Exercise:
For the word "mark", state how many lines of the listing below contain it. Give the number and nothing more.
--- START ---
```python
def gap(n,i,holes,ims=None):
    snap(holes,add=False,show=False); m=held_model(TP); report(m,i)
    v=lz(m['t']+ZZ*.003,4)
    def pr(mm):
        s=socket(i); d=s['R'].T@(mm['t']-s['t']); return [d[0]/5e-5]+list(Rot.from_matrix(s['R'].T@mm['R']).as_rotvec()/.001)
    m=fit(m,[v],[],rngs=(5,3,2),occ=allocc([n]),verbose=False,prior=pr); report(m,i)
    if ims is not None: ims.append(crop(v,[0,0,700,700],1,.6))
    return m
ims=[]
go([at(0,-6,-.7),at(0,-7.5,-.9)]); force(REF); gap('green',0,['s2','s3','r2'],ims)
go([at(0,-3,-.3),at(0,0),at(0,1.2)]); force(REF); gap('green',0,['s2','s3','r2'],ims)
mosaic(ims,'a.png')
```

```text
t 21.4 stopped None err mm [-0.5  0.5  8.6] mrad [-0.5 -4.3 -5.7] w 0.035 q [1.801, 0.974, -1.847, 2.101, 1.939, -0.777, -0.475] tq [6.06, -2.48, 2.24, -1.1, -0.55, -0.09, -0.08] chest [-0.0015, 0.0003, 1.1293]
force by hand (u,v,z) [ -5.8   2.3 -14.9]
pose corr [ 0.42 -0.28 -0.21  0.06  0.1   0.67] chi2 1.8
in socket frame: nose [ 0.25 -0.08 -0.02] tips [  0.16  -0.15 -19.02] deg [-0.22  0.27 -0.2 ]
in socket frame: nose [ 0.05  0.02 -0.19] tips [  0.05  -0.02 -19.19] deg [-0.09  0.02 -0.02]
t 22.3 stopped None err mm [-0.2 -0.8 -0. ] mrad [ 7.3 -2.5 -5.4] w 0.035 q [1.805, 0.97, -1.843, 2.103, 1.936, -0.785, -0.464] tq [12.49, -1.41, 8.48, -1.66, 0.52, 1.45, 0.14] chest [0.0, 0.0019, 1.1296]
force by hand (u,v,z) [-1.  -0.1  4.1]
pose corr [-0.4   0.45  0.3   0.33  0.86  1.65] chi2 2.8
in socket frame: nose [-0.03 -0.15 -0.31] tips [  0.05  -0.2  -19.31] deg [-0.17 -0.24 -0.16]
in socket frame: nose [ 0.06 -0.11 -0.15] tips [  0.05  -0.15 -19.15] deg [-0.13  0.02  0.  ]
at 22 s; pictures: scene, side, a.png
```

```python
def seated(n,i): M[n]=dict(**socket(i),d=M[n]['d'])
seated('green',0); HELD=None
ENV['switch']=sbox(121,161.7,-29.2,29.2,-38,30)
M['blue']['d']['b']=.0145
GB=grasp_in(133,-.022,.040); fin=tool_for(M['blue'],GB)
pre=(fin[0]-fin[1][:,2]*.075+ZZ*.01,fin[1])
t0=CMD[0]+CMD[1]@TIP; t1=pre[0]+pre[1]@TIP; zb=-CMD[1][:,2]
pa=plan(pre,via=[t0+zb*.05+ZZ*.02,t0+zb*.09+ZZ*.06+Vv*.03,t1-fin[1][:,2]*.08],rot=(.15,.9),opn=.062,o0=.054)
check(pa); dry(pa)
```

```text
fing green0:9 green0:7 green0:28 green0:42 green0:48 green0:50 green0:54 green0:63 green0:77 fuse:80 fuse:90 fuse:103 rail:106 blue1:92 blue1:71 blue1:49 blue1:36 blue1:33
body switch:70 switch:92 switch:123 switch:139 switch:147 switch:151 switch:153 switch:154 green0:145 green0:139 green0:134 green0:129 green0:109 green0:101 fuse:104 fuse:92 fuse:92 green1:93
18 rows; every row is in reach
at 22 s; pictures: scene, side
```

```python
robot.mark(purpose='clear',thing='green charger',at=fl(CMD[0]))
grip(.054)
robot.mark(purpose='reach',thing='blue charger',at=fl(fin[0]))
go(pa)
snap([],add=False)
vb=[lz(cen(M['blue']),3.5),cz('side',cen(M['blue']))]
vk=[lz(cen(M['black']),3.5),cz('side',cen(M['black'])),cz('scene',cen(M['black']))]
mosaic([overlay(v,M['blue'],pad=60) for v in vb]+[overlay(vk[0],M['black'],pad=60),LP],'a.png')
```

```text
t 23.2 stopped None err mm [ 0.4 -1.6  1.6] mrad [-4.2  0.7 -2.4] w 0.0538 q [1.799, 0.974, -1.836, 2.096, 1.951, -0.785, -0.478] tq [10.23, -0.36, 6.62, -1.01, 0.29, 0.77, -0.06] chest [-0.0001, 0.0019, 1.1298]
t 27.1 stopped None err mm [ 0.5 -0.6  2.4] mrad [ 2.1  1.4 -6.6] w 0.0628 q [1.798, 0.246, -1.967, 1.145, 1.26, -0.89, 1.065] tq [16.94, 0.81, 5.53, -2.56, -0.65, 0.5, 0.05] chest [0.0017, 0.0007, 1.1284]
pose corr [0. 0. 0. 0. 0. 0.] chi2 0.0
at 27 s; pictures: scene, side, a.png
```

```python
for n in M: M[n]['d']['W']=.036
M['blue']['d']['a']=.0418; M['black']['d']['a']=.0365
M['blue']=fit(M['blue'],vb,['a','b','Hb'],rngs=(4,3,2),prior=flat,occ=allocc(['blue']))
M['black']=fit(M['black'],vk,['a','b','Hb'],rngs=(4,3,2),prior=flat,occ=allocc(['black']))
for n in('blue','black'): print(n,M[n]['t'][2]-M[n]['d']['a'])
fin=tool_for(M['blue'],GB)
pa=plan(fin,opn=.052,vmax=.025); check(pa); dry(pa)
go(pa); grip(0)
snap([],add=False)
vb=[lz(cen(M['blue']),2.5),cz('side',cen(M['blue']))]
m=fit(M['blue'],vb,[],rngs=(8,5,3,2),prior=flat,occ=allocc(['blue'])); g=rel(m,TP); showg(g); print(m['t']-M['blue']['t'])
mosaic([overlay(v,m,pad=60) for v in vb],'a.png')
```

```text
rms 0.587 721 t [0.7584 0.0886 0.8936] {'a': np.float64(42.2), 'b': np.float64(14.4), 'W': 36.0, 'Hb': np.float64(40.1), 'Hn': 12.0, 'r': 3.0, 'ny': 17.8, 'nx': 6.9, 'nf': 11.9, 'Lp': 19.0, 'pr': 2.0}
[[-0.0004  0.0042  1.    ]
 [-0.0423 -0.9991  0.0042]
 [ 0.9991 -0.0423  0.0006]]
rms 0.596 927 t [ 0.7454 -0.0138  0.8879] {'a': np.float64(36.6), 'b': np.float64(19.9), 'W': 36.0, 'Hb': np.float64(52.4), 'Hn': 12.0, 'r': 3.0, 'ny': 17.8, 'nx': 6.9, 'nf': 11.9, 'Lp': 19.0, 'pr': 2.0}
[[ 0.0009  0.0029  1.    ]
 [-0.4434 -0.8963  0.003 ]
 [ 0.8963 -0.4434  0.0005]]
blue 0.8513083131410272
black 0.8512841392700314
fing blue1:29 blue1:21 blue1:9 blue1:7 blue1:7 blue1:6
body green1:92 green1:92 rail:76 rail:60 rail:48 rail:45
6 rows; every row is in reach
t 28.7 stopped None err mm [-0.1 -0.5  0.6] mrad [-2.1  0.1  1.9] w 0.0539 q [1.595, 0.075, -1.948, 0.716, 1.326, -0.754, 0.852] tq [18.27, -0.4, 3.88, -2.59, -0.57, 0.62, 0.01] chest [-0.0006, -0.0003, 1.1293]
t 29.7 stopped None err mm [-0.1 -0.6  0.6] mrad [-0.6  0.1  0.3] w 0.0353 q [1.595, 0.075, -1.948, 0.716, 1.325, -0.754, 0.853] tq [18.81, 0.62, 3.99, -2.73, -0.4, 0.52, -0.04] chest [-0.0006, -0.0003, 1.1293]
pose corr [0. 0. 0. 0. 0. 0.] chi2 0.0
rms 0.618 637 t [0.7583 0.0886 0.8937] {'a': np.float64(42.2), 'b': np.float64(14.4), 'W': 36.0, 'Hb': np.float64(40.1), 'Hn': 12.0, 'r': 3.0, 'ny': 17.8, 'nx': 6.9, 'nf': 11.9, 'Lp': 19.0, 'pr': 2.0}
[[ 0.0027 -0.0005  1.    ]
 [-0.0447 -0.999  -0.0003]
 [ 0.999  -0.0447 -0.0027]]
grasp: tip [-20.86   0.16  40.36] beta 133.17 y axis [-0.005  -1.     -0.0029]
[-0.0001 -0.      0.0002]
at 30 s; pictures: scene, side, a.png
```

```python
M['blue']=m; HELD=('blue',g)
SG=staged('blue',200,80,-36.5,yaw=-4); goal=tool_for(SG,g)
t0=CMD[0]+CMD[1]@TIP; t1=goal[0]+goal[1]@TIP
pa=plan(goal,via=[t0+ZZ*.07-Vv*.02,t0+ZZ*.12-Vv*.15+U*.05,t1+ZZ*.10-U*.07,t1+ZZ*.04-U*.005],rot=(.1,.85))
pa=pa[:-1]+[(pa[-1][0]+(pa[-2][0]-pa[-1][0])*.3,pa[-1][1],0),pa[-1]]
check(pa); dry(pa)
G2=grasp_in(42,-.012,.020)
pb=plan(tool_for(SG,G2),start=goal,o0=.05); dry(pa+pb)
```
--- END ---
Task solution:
2